Entre partida y partida, observa Ivánovich a un general que desea que su abuela se muera para heredar y poder casarse con una joven francesa; un francés que ronda por ahí y al que no aprecia demasiado; un noble británico reservado... A veces desbarra un poco, y es en esos momentos cuando más lucido parece. Por ejemplo, cuando habla sobre la acumulación de riquezas en Alemania: "desde su altura ellos mismos empiezan a juzgar al mundo y a castigar a los culpables, es decir, a todos los que no sean completamente iguales a ellos. Ya ven ustedes, prefiero entregarle al libertinaje a la rusa o hacer fortuna a la ruleta". 

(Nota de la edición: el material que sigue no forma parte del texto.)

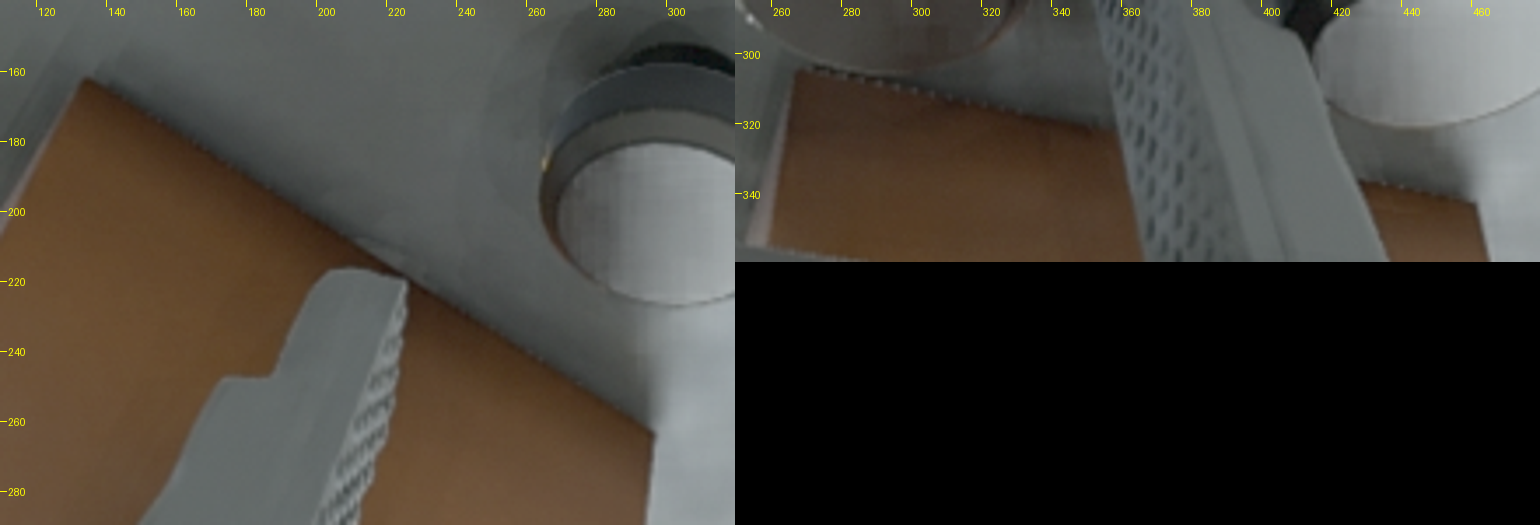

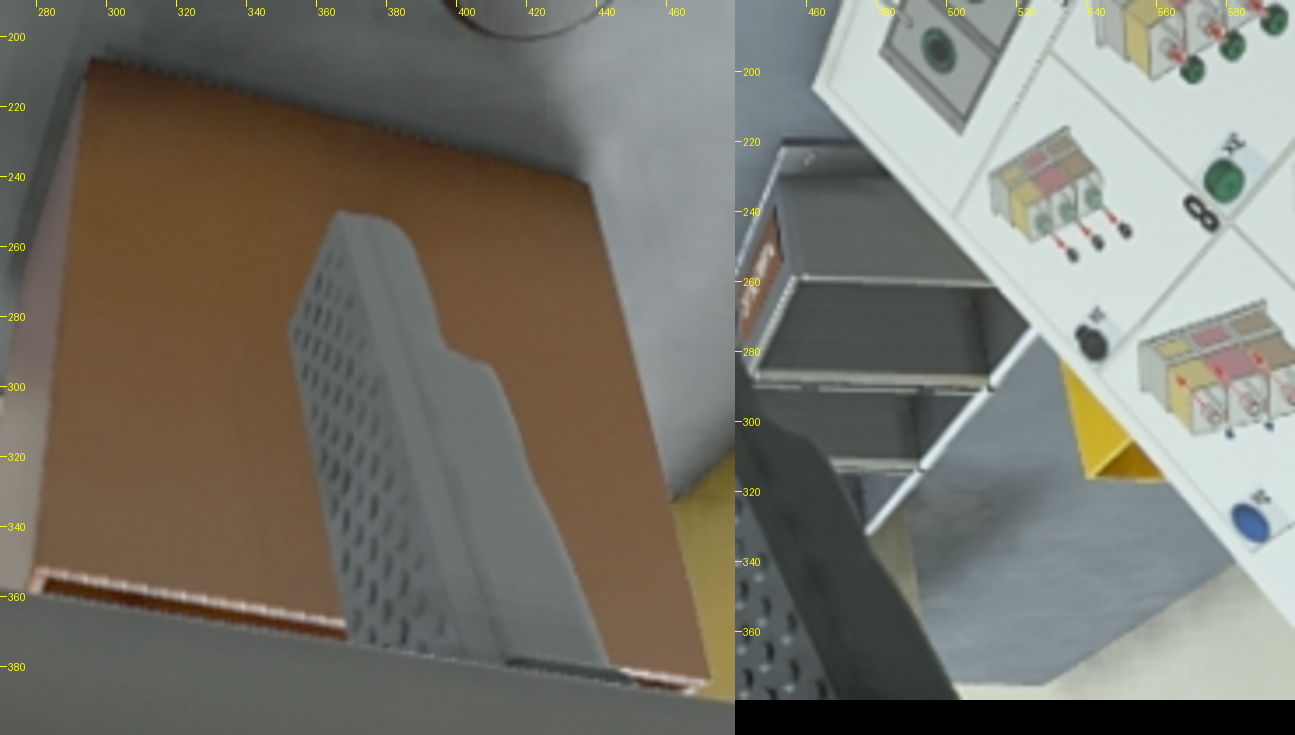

Si la novela tiene tintes autobiográficos, parece que el autor no sentía especial simpatía por los franceses. Al menos el protagonista los detesta ("esa sonrisa francesa, mezquina, oficialmente cortés, que yo tanto aborrezco". Aborda el libro cómo la religión del dinero no es precisamente un invento de nuestro tiempo. Siempre mordaz y crítico ("es difícil imaginar seres más calculadores, tacaños e insensibles que las personas de la clase de mademoiselle Blanche"), el amor, las pasiones y los más bajos instintos, la ambición y la avaricia pasean por estas páginas. Una novela excepcional que el autor escribió en una semana para saldar una deuda.